Mein Tierarzt: "Geschlechtsreife"

Portrait Sascha Schiffbauer
von Sascha Schiffbauer – 26.03.2020


Der geschriebene Text kann die von mir gewünschte Betonung dieser beiden Worte gar nicht wiedergeben und ich darf Sie bitten, mir in Ihrer Vorstellung in einen dunklen Kinosaal zu folgen. Vor Ihnen eine riesige Leinwand. Sie erwartungsvoll im Kinositz. Dann ertönt eine tiefe sonore Stimme:

„MEIN TIERARZT!“

Das wird Ihnen akustisch so geschickt um die Ohren gehauen - Sie kriegen tatsächlich ein wenig Gänsehaut!

So hätte ich diese beiden Worte hier gerne zu Papier gebracht.

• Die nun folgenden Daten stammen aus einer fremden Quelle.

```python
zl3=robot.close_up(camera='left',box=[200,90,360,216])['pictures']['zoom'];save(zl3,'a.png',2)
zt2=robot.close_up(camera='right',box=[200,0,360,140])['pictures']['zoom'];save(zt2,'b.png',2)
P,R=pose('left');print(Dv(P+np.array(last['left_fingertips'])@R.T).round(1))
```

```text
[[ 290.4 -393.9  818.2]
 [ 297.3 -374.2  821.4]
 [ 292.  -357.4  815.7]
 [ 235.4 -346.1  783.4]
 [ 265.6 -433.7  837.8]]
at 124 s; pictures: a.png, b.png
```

Aber mal ganz langsam und ganz von vorn: Was bringt mich eigentlich dazu den Menschen der sich um die Gesundheit meiner Tiere - das sind zwei Katzen und ein Hund - kümmert, so heroisch darstellen zu wollen? Ist der Tierarzt, die Tierärztin, nicht der und die, welche wir eigentlich nicht sehen wollen? Ich meine einerseits ist unser Tier krank, keine gute Sache, andererseits kostet es Geld! Im Zweifel auch keine gute Sache!

Aber nein, die Sache liegt natürlich völlig anders. Ganz im Ernst, mein "Beeindruckt sein" beginnt eigentlich schon ganz früh: Unsere beiden Kater, mittlerweile beide gestandene Herren im Alter von 14 Jahren, hatte ich eingepackt, um feststellen zu lassen, ob die Geschlechtsreife denn nun erreicht sein und wir mit Geruchsbelästigungen rechnen müssen. Sprich, sollen die Viecher kastriert werden? Der Veterinär meines Herzens nahm seinen Fingern - wohl gemerkt unbehandschuht - reibt diesen kurz am Hinterteil der Kater, um anschließend zu verkünden: „Nein, die haben noch Zeit!

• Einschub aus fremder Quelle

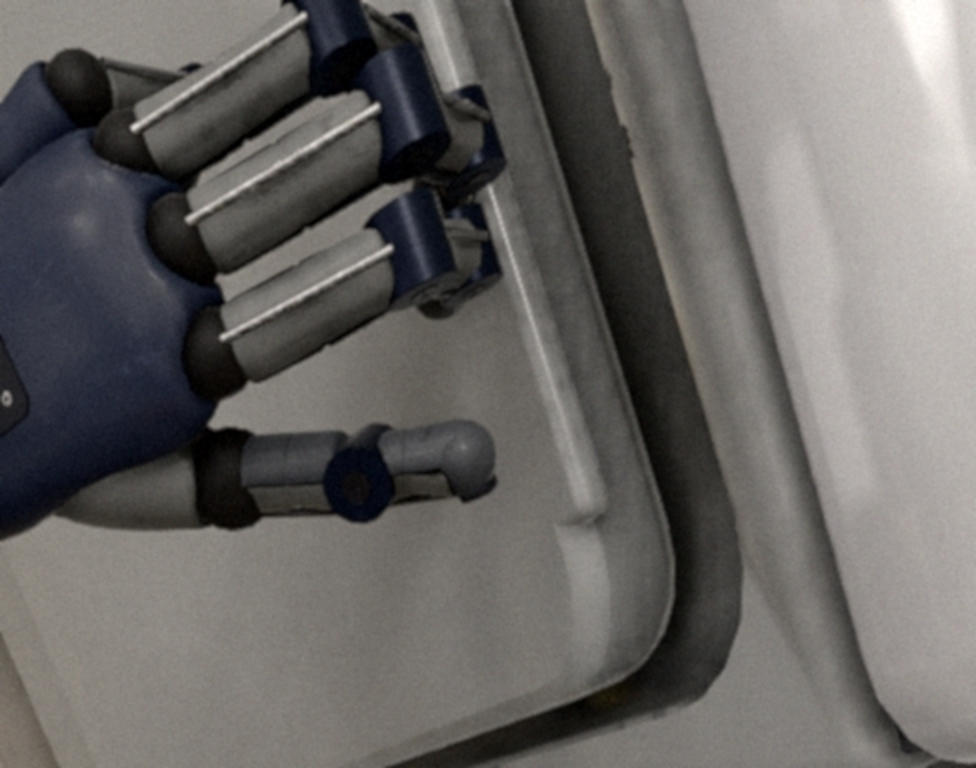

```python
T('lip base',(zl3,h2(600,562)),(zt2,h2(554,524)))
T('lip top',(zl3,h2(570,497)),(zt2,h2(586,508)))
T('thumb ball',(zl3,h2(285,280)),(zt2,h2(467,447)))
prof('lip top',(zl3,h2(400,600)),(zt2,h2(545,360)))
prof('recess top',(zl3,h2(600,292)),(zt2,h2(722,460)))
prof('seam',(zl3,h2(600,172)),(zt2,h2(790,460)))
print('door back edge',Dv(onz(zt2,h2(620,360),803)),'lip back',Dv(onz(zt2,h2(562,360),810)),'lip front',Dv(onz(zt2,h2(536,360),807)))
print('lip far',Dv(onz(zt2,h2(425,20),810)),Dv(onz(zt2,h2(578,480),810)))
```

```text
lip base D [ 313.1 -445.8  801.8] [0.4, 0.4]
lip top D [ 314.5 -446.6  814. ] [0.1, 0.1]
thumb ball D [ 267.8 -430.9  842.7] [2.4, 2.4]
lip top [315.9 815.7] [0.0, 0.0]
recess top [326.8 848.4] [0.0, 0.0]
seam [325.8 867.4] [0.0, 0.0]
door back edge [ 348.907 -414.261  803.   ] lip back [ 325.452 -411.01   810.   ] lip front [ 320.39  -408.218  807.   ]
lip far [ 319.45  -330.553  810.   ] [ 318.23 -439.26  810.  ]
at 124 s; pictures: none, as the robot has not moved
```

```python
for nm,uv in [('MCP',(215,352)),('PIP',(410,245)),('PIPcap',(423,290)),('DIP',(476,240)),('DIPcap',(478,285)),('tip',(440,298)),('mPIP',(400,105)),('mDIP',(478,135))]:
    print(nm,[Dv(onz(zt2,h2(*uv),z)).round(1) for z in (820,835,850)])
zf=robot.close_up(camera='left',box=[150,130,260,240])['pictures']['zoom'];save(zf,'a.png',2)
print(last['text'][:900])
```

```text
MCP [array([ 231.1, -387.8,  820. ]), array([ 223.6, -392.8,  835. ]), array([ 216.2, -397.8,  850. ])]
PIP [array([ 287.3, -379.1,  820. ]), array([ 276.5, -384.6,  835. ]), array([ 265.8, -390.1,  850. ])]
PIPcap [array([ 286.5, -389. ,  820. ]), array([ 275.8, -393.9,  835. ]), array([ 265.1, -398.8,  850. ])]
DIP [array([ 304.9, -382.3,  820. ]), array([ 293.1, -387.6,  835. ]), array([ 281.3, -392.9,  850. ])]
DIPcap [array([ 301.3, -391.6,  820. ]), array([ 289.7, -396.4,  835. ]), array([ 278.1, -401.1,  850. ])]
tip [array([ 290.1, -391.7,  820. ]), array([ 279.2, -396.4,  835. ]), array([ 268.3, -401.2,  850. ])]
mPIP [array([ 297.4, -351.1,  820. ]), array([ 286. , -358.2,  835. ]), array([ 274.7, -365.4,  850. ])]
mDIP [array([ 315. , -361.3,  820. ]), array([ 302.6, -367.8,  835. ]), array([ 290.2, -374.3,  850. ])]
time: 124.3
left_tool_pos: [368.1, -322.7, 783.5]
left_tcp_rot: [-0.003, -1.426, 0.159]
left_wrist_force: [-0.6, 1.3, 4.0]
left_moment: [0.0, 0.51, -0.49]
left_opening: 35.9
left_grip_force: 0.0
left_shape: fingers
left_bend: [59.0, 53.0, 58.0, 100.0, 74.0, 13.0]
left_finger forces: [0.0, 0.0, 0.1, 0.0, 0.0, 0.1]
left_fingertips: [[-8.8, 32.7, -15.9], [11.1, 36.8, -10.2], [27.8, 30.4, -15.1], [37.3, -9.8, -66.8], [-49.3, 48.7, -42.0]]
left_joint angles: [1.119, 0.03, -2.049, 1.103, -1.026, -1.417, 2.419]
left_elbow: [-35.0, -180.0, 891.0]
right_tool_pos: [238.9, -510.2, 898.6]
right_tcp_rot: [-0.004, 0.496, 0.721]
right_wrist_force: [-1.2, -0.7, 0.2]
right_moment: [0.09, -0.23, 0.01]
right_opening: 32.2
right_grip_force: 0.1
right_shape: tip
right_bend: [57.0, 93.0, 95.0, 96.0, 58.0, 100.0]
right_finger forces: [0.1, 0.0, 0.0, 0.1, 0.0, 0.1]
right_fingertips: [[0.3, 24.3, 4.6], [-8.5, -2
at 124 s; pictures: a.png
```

Leidenschaft, Lust auf den Beruf und jede Menge Erfahrung

Ganz ehrlich, ich war tief beeindruckt. Und das meine ich ohne jede Ironie! Was steckt nämlich dahinter: Leidenschaft, Lust auf den Beruf und jede Menge Erfahrung. Und dieser Eindruck bestätigte sich als es um einen nicht alltäglichen Eingriff wie eine Kastration ging: Unser Kater, wiedergefunden nach eineinhalb Tagen, multiple Brüche, seltsame Atmung, war bei einem spontanen von uns nicht autorisierten Spaziergang über die Dächer Kölns abgestürzt. Unser Tierarzt betrachtete das Tier, sorgte sich mit uns und verwies uns dann an eine große Tierklinik mit den Worten: „Wenn es Aussicht auf Hilfe gibt, dann da!“

Den Pneumothorax hat er bereits diagnostiziert, und die Klinik schaffte es tatsächlich, das Tier wieder fit zu machen. In den folgenden Wochen fanden wir uns zweimal wöchentlich zum Verbandswechsel ein - und die Bindung zu diesem Arzt war gefestigt und ist wohl kaum wieder aufzulösen!

Wenn Sie sich emotional hier wiederfinden, dann darf ich Sie einladen, mit mir das Glas zu erheben (klar, die Tasse Kaffee, der Tee oder sonst etwas Ihnen gerade unterkommt ist auch in Ordnung) und aus voller Inbrunst mit nachzusprechen: „MEIN TIERARZT!